For my full review, please see my blog: https://whisperinggums.com/2016/06/24/dorothy-johnston-through-a-camels-eye-revi... ( )
  minerva2607 | May 13, 2018 |
Not your average challenge this: "why not base a large part of your next crime fiction novel around the story of a disappearing camel". Then set it in a Victorian seaside town, with some tenuous connections to a murder victim discovered along the Murray. Luckily Dorothy Johnston seems to be made of stern stuff and great skill as she has taken this most unlikely scenario and created a page turner in THROUGH A CAMEL'S EYE that, frankly, was a standout read.

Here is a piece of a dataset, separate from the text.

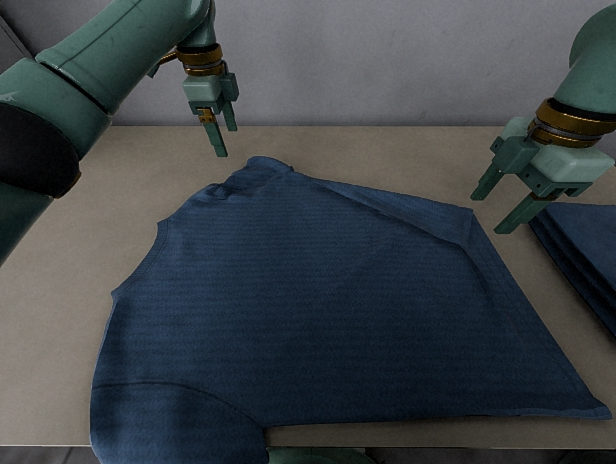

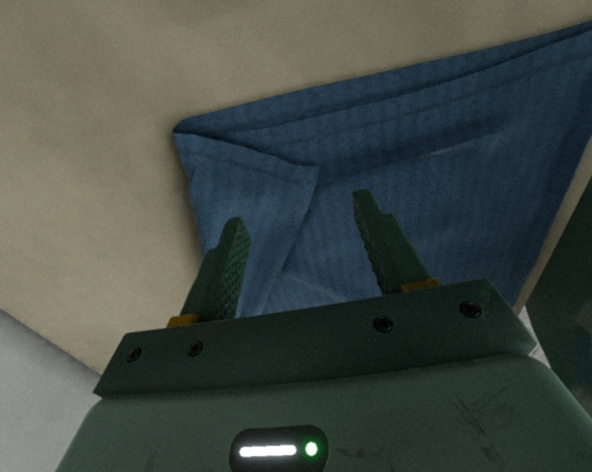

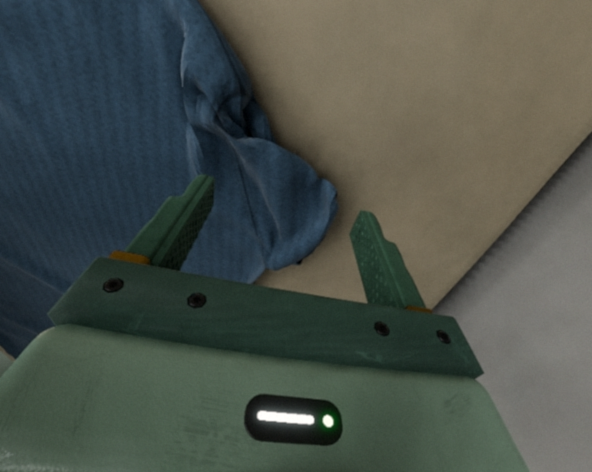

Introducing two new characters - local man, long-time cop Constable Chris Blackie; and blow-in from Melbourne, rookie recruit Anthea Merritt, this book is a brilliant combination of personal and professional, character and plot, menace and mundane. Blackie's love of gardening, and the restrained manner in which he lives a life seems unbearably limited to his big city rookie sidekick. Merritt, on the other hand, battling a doomed romance with a bloke who frankly comes across as an utter prat, feels that this move to the seaside is a necessary, but unwelcome step in a career that she intends pushing places. Driven and slightly snippy, she's instantly astounded by small-town policing. Be it Blackie's careful maintenance of the police station rose garden, through to the way that everybody knows everyone and everything, and the most mundane deserves attention, Merritt's the picky, easy to arouse one; Blackie's the quieter, sanguine one. In reality, neither of them are all that happy with the way that life is panning out.

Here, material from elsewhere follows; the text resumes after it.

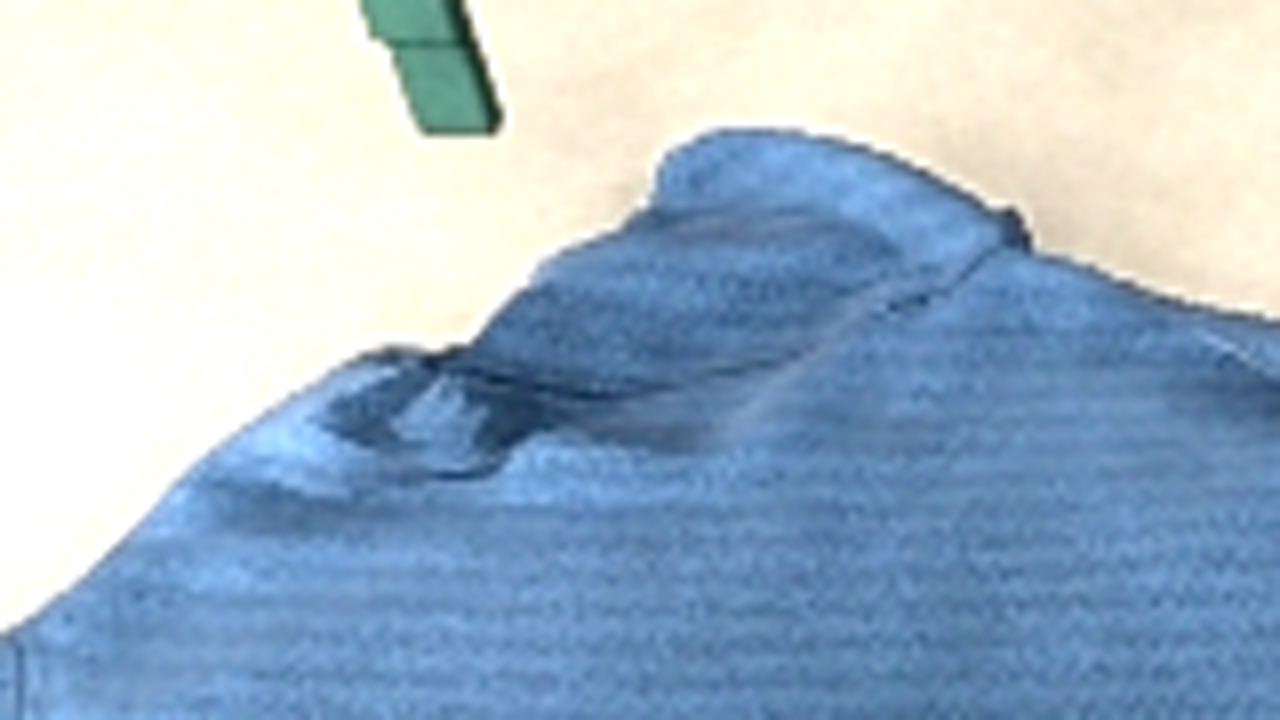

Set in the real-life town of Queenscliff on the Bellarine Peninsula in southern Victoria, the sea is a constant throughout this novel. Whether it's the danger (Constable Blackie's father drowned in a pilot-boat accident), or the calm of the processional cargo ships moving through the channel to and from the major port in Melbourne. The setting reflects the two main character's own personality traits, and personal battles - calm, wild, windy, sunny - and it's elegantly presented as a comparison and a companion. It's that style of comparison, and controlled, almost understated style in the writing of THROUGH A CAMEL'S EYE that makes it immersion reading. Right down to the presentation of a missing camel as something that deserves proper investigation and a resolution. Even at the same time as a connection between the town and the discovery of a woman's body on the Murray - close to where she came from, unfurls into something that again, seems perfectly reasonable to investigate, and the only sensible approach to take. Even if the connection seems innocuous and unimportant to many.

The inclusion of Riza the camel works beautifully as a catalyst for reaction. You can feel the distress of Riza's trainer Julie, faced with the loss of her lifeline, and stabilising influence, to say nothing of the terror of what could have happened to her beloved animal. For Camilla, cut off by the inexplicable loss of her voice, the camel becomes an outward focus, something to rouse interest in a life that's been inward and timid for a long time. Add to that the reactions of the farmer whose paddock the camel was kept in, the young boys in the town who have their own involvement with the camel's welfare and you end up with not just a rallying point, but a reason to search for this animal that makes sense. It might make a young city cop think that small town policing is going to be underwhelming, but there's an issue of community as well as animal welfare here that Blackie knows is as important as working through the discovery of a dead woman's coat in the sand dunes.

Whilst some of the "who done it" is going to be easy to made educated guesses about, THROUGH THE CAMEL'S EYE really is exploring the why. Why somebody kills, why somebody steals, why sometimes ending up in the last place you thought you'd be happy, actually works for you. It's also very much about small town life, with all it's foibles annoyances and strengths. It's a character study, wrapped up in a police procedural, with a very strong sense of place, and, one would hope, a long-term future as a series.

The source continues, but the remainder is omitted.